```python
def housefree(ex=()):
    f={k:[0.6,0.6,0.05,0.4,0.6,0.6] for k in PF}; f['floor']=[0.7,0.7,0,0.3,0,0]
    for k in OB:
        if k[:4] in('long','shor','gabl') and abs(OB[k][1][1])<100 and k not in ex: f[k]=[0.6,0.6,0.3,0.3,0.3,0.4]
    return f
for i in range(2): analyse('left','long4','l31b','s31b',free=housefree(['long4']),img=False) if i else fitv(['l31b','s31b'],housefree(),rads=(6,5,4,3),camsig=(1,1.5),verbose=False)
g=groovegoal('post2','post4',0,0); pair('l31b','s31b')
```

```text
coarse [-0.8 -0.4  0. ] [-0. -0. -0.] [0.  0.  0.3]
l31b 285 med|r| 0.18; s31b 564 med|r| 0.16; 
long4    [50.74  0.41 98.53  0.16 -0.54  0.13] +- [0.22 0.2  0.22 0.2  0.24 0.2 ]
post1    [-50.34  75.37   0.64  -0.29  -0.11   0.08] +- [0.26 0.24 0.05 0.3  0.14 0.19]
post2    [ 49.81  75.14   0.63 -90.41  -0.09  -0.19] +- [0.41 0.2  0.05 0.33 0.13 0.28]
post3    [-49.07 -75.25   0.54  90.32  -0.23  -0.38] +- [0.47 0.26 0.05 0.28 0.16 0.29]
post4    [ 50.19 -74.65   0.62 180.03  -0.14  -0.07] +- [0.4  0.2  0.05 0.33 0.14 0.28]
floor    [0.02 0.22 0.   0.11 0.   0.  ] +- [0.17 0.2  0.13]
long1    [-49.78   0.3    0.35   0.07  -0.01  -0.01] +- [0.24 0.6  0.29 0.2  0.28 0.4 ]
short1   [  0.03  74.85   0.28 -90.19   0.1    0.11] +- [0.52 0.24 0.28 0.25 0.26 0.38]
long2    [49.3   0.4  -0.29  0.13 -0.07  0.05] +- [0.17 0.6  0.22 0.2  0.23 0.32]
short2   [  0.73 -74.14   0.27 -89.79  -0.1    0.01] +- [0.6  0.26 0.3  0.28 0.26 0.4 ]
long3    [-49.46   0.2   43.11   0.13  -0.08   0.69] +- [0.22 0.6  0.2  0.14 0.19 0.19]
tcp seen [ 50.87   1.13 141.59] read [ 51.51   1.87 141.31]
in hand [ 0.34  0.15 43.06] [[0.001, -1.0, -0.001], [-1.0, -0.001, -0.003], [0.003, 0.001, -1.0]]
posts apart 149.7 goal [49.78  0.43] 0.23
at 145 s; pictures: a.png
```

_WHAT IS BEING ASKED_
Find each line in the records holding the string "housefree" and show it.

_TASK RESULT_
def housefree(ex=()):
for i in range(2): analyse('left','long4','l31b','s31b',free=housefree(['long4']),img=False) if i else fitv(['l31b','s31b'],housefree(),rads=(6,5,4,3),camsig=(1,1.5),verbose=False)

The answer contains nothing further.